As for what they do believe, the Talmud – which contains the guiding principles of post-Christian rabbinic Judaism (so called) – claims that Jesus is now boiling in excrement in Hell.
Our Lord plainly said, “He that despises me despises him that sent me.” (Luke 10:16)
So, who are you going to believe, Our Lord or the Council?
- Jews should not be presented as rejected or accursed by God, as if this followed from the Holy Scriptures. (ibid.)
Inconvenient fact: This is precisely what Sacred Scripture says of the Jews.
“For all who rely on works of the law are under a curse.” (Gal. 3:10)
And yet, the Council insists that the Jews of our time are one with us in the Cross of Christ, the instrument of salvation for all mankind? If this doesn’t amount to endorsing indifferentism, nothing does.
With respect to the heretics, the Council very boldly insists:
- For the Spirit of Christ has not refrained from using them [the heretical and schismatic communities “as such”] as means of salvation which derive their efficacy from the very fullness of grace and truth entrusted to the Church. (cf UR 3)

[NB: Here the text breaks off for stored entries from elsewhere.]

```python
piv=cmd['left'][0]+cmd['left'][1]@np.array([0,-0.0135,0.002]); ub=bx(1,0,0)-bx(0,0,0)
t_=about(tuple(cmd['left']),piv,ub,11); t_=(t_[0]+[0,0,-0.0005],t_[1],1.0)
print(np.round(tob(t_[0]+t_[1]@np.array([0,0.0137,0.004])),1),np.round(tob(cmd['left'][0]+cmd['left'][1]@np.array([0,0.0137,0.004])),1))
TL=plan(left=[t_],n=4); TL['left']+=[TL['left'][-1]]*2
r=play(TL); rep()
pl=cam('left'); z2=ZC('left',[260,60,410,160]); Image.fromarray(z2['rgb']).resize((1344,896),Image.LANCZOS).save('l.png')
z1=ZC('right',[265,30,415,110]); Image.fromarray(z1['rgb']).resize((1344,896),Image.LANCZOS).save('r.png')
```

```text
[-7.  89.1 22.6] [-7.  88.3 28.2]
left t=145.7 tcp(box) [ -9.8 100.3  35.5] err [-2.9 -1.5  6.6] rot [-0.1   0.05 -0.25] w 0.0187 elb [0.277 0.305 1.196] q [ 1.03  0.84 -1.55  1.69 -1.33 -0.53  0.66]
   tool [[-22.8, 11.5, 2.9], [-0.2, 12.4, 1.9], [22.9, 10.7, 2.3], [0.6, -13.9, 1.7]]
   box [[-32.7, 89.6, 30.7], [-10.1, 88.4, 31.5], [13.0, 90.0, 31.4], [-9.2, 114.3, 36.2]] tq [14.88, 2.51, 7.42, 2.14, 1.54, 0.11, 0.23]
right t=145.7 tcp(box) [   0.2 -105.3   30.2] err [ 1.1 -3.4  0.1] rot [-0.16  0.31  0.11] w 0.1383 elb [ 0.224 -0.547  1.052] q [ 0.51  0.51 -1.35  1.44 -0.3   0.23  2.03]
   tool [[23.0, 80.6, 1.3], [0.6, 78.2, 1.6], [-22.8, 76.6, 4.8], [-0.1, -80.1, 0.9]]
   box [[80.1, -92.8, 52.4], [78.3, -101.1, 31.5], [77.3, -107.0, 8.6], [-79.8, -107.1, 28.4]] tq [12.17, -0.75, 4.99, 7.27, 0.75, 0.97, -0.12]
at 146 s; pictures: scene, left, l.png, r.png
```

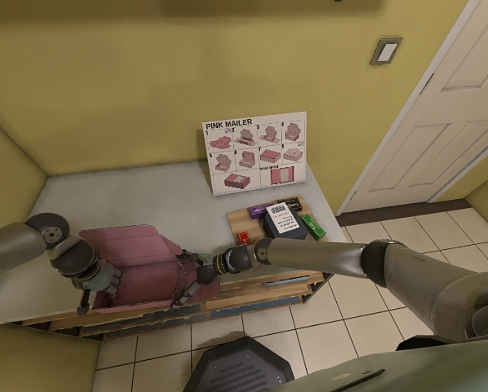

Don’t be pacified by the second half of this grossly erroneous statement. It matters not from where the alleged “efficacy” is derived – indeed all salvific efficacy ultimately comes from Christ – the heresy lies in the assertion that these communities, which are separated from the one true Church, are themselves efficaciously used by God as means of salvation, as communities.

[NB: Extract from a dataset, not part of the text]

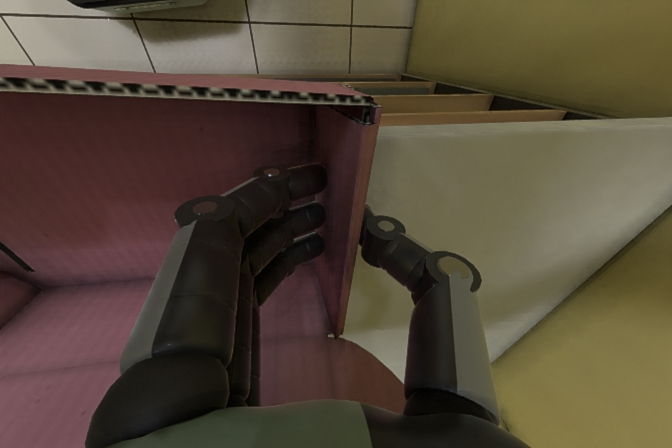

Still confused as to whether or not a conciliar basis exists for Bergoglio’s contention that “all religions are a path to arrive at God”?
One way to attain clarity is to consider how his recent predecessors, John Paul II and Benedict XVI – each of whom were fully committed to implementing Vatican II – understood the conciliar teaching.

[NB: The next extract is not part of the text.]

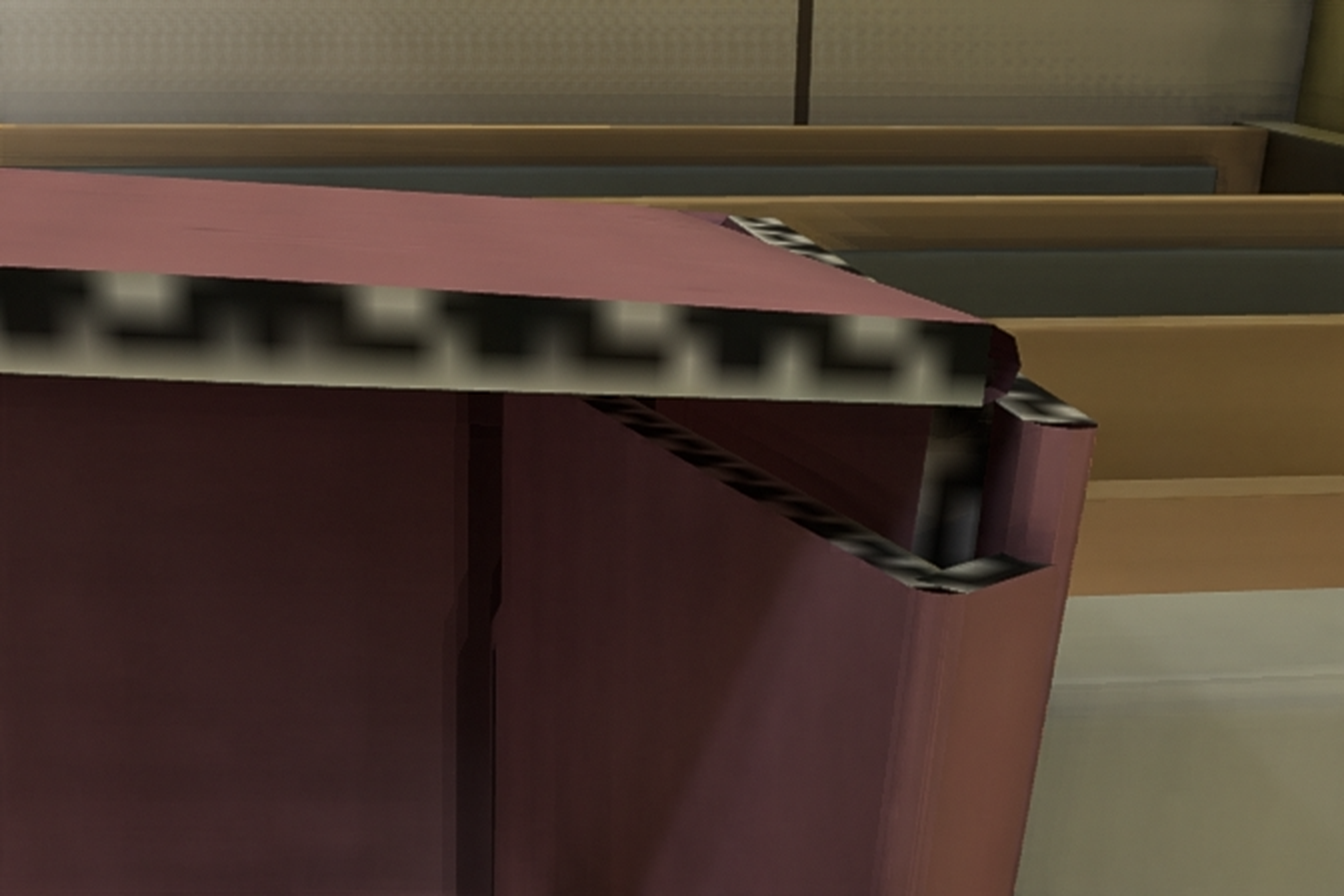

In a meeting with the bishops of Malawi in May 1989, John Paul II quoted himself:
As I said to the young Muslims whom I met in Morocco in 1985: “Christians and Muslims, in general… have badly understood each other, and sometimes, in the past, have opposed and even exhausted each other in polemics and in wars. I believe that today, God invites us to change our old practices. We must respect each other, and also we must stimulate each other in good works on the path to God.”
Get that? John Paul II plainly insisted that Muslims and Christians are both “on the path to God.”
This is precisely the same religious indifferentism for which Francis is presently under fire.
Benedict XVI, for his part, during his audience of October 26, 2011, spoke about the upcoming interfaith “Day of Reflection, Dialogue and Prayer for Peace and Justice in the World,” which was meeting scheduled for the following day.
Commonly referred to as Assisi III, the event featured Muslims, Jews, Buddhists, Sikhs, Bahais, Hindus, Jains, Zoroastrians, assorted African pagan religions, and even atheists! Benedict said of the gathering:
I chose to give this Day the name of “Pilgrims of truth, pilgrims of peace”, to stress the commitment that we desire to solemnly renew, together with the members of different religions, and also with men and women, non-believers who sincerely search for the truth, in promoting the authentic good of humanity and in building peace. As I have already mentioned, “Whoever is on the path to God cannot but transmit peace, whoever builds peace cannot but come closer to God”.
Are you paying attention? Members of different religions … whoever is on the path to God.
In this, Benedict was also quoting himself, in this case, comments made on January 1 of that same year:
It [the 2011 interfaith day of prayer at Assisi] will aim to commemorate the historical action desired by my Predecessor and to solemnly renew the commitment of believers of every religion to live their own religious faith as a service to the cause of peace. Those journeying to God cannot but transmit peace, those who are building peace cannot but draw close to God.
Believers of every religion … journeying to God.
As I stated in the previous post, Francis isn’t unique. He’s just the latest in a decades-long line of heretics-in-white merely posing as Vicars of Christ, each one committed to the belief that the various religions of the world are a path to arrive at God.